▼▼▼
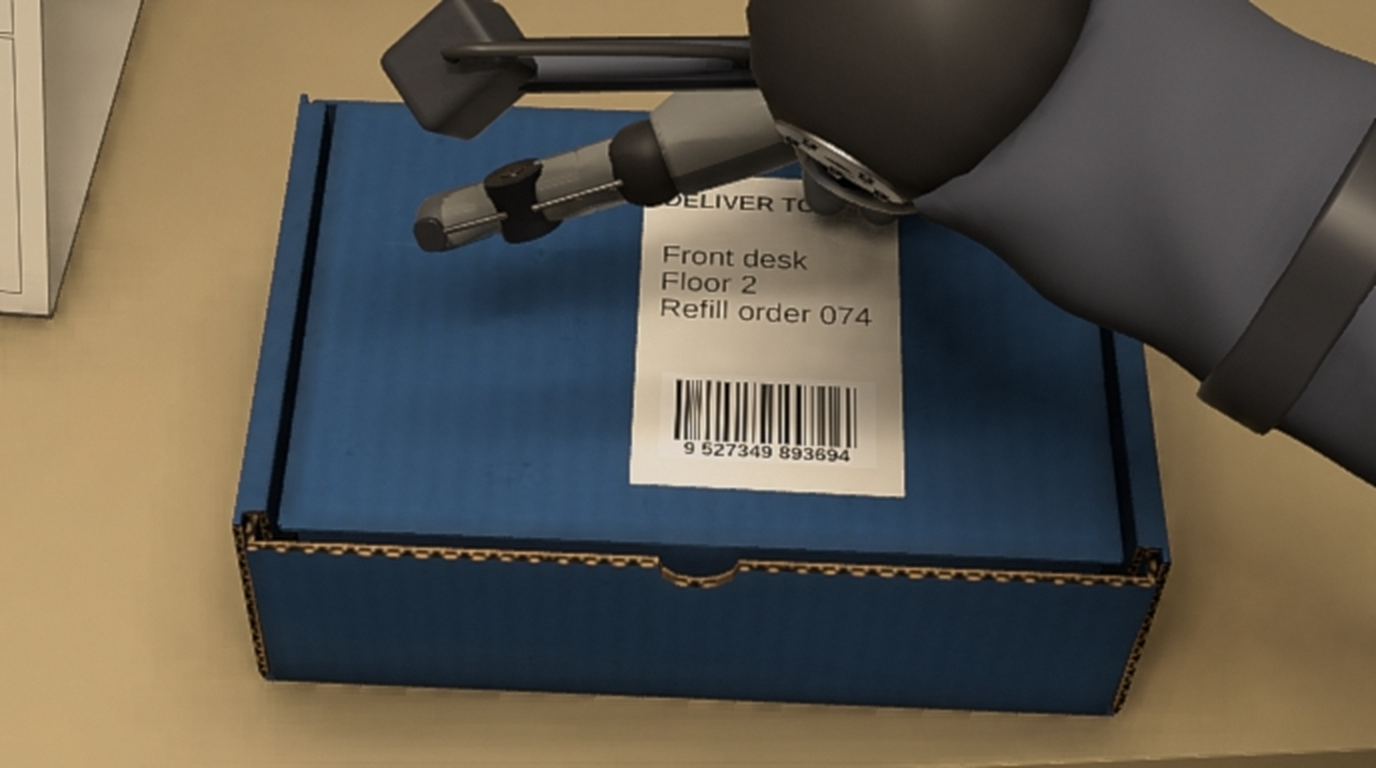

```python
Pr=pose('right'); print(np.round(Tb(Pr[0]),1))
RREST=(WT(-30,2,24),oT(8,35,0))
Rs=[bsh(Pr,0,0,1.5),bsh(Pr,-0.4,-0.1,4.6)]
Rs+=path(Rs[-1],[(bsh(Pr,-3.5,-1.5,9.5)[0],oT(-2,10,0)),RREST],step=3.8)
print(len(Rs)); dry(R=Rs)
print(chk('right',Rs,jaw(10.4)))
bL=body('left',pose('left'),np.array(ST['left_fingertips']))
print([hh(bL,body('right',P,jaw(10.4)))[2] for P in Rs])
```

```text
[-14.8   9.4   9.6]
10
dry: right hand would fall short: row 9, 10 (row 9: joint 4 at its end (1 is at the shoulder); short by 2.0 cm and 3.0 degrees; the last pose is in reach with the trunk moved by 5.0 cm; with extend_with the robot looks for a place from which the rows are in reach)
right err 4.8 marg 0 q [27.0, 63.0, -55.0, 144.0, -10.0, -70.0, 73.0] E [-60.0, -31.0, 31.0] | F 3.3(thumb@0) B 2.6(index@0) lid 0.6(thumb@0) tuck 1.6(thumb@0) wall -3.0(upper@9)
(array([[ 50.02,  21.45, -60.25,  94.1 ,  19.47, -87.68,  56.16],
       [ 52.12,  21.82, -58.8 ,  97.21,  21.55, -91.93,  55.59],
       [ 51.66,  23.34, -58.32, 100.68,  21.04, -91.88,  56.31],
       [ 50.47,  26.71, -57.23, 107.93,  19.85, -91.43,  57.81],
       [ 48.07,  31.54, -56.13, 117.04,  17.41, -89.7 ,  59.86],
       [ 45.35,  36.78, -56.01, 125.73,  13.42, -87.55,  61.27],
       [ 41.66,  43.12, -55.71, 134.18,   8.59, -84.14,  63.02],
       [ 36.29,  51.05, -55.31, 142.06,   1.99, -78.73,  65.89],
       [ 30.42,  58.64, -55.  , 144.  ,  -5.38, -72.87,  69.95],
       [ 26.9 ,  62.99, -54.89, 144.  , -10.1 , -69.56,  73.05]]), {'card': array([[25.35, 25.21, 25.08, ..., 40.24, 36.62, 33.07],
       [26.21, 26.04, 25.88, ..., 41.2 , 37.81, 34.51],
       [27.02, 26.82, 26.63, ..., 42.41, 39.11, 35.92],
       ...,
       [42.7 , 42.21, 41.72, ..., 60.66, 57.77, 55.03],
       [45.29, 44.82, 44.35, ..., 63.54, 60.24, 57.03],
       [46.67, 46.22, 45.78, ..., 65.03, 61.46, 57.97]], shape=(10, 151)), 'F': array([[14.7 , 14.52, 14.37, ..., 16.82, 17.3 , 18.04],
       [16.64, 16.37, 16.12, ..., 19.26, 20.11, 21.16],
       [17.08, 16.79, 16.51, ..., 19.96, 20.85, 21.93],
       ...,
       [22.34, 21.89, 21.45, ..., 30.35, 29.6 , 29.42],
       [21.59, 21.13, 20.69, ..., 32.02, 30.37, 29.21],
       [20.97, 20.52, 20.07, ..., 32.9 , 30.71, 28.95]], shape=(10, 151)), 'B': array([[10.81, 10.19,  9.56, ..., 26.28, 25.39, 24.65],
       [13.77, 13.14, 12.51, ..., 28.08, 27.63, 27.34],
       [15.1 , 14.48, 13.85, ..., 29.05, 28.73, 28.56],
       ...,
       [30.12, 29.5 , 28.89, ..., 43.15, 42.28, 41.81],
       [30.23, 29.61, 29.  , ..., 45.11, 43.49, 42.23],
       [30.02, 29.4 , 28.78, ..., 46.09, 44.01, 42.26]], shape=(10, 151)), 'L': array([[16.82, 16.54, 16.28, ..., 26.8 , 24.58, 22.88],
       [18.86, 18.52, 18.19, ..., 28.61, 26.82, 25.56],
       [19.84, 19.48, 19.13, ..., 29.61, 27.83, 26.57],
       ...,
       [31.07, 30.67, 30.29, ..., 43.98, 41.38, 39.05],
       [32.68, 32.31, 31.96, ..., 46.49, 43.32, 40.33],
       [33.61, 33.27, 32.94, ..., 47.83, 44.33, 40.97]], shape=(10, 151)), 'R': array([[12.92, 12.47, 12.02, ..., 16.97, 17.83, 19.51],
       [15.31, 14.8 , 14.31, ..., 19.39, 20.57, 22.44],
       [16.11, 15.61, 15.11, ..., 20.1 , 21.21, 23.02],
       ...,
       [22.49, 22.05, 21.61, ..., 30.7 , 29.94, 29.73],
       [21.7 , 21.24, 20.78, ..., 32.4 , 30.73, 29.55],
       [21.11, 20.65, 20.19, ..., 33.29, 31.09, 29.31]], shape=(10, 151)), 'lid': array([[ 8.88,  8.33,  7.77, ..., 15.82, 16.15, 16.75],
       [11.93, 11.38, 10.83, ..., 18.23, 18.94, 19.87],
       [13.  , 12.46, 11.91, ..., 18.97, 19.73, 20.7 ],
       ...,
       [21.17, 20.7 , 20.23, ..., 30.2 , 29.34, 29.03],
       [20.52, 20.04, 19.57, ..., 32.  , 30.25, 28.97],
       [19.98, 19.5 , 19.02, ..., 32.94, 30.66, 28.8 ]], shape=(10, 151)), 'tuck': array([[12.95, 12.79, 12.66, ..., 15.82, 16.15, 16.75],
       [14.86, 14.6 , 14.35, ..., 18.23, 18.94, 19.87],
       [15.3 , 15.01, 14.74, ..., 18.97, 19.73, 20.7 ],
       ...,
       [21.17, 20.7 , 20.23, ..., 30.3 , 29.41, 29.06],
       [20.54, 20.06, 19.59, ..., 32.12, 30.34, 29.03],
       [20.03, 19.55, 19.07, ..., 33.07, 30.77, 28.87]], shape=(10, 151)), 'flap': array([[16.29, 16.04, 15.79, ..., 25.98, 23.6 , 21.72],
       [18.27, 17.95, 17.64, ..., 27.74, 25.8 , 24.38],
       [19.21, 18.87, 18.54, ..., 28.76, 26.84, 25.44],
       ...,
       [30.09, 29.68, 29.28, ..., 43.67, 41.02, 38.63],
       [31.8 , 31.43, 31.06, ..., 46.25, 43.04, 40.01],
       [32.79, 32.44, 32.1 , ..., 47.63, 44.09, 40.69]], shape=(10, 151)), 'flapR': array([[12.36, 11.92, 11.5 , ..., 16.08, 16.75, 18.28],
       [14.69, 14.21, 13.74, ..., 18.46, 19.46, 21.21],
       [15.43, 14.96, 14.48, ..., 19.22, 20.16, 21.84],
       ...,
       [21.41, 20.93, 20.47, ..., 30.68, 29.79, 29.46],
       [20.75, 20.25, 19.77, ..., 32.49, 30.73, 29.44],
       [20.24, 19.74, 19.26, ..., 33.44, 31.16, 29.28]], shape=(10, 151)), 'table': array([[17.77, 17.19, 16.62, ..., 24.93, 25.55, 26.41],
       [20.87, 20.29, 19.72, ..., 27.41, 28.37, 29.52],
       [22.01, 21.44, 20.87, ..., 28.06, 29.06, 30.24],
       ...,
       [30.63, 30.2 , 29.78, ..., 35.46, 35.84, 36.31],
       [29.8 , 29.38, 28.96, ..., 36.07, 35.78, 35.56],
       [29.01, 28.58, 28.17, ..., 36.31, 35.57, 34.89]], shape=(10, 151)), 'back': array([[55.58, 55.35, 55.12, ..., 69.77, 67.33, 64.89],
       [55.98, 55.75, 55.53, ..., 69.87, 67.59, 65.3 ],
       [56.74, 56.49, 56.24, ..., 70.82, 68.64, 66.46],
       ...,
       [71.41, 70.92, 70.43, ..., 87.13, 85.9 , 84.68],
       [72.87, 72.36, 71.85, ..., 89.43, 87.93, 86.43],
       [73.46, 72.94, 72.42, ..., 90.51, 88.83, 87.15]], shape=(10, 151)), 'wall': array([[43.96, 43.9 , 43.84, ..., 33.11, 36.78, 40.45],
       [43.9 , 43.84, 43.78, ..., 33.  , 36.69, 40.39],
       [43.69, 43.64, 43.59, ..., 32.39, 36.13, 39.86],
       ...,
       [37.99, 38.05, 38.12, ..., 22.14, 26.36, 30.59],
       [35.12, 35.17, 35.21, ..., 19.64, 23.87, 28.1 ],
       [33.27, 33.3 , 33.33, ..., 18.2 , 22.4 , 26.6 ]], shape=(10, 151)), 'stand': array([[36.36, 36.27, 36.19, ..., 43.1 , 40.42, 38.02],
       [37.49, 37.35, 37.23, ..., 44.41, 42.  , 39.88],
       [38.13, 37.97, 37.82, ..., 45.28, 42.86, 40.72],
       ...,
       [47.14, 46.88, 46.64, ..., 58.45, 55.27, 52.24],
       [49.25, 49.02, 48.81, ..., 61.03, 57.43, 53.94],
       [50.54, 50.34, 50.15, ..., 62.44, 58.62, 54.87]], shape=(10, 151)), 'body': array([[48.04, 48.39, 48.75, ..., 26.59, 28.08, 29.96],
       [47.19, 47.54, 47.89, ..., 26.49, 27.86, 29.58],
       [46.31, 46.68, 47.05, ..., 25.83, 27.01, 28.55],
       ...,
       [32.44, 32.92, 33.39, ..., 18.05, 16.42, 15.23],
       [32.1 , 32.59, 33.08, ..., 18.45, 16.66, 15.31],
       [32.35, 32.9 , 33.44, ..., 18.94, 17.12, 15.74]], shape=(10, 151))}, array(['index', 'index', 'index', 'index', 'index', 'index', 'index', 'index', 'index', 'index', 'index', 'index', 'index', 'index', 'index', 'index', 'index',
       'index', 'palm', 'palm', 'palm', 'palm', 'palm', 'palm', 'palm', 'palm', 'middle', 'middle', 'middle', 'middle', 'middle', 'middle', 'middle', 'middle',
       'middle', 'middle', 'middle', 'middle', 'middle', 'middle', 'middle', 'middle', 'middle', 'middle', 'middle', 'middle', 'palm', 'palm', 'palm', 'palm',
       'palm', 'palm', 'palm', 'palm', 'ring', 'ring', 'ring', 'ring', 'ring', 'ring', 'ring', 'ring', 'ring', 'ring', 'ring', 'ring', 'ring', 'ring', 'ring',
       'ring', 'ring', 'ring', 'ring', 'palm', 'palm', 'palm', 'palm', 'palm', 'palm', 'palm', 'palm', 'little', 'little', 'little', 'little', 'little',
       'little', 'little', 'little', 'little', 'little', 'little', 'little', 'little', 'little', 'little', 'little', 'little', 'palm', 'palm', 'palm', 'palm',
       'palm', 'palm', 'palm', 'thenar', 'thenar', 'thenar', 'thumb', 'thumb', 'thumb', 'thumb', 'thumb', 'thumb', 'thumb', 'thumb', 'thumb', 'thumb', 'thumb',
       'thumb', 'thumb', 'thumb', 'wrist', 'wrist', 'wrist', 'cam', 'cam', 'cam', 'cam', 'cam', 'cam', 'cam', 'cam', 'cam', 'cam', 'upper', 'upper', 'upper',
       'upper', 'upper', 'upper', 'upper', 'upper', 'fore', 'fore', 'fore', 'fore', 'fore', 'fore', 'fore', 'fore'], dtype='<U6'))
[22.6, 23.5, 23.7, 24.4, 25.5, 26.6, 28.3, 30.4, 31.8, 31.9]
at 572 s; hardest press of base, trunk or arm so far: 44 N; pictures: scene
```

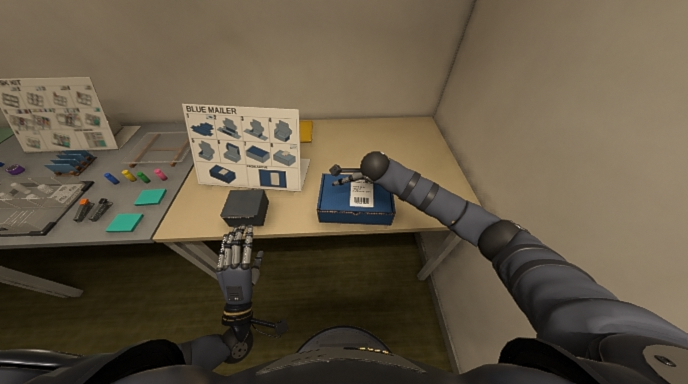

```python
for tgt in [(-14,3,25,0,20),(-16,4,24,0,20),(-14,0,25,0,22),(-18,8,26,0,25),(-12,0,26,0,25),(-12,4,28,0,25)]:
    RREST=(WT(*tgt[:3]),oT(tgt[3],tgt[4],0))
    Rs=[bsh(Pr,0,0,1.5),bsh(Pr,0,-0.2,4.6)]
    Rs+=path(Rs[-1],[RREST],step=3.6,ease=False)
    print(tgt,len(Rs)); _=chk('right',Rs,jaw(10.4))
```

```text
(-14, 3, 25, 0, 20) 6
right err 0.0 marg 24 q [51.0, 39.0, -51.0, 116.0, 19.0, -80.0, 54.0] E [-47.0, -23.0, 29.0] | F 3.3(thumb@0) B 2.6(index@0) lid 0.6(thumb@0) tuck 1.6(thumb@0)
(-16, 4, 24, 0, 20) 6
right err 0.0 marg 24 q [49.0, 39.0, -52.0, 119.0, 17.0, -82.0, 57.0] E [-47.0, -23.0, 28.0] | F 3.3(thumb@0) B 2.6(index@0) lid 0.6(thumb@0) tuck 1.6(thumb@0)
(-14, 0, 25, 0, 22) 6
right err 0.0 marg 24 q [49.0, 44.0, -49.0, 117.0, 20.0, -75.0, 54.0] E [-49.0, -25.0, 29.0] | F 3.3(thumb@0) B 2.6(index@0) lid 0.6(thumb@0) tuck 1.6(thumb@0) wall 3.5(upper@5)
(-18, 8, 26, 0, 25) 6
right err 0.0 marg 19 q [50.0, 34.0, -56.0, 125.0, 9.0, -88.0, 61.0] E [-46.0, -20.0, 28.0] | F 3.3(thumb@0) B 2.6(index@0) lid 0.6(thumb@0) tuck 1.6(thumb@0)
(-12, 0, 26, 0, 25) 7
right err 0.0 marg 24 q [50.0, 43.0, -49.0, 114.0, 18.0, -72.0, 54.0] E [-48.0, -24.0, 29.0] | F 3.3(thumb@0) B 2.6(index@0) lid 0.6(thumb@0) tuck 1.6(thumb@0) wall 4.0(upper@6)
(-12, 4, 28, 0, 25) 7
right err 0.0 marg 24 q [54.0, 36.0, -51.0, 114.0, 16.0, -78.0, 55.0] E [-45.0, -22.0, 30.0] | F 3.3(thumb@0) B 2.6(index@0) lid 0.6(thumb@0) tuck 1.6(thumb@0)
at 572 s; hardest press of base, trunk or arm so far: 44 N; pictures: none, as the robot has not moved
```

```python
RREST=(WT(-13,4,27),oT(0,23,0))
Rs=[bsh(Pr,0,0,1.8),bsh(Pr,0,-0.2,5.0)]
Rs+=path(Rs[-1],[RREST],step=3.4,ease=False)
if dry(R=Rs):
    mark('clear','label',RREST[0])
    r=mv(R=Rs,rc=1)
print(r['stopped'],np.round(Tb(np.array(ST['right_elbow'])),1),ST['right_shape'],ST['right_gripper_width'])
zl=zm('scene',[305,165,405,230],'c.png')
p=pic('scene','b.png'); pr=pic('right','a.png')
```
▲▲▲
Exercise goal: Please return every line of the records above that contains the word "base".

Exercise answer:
at 572 s; hardest press of base, trunk or arm so far: 44 N; pictures: scene
at 572 s; hardest press of base, trunk or arm so far: 44 N; pictures: none, as the robot has not moved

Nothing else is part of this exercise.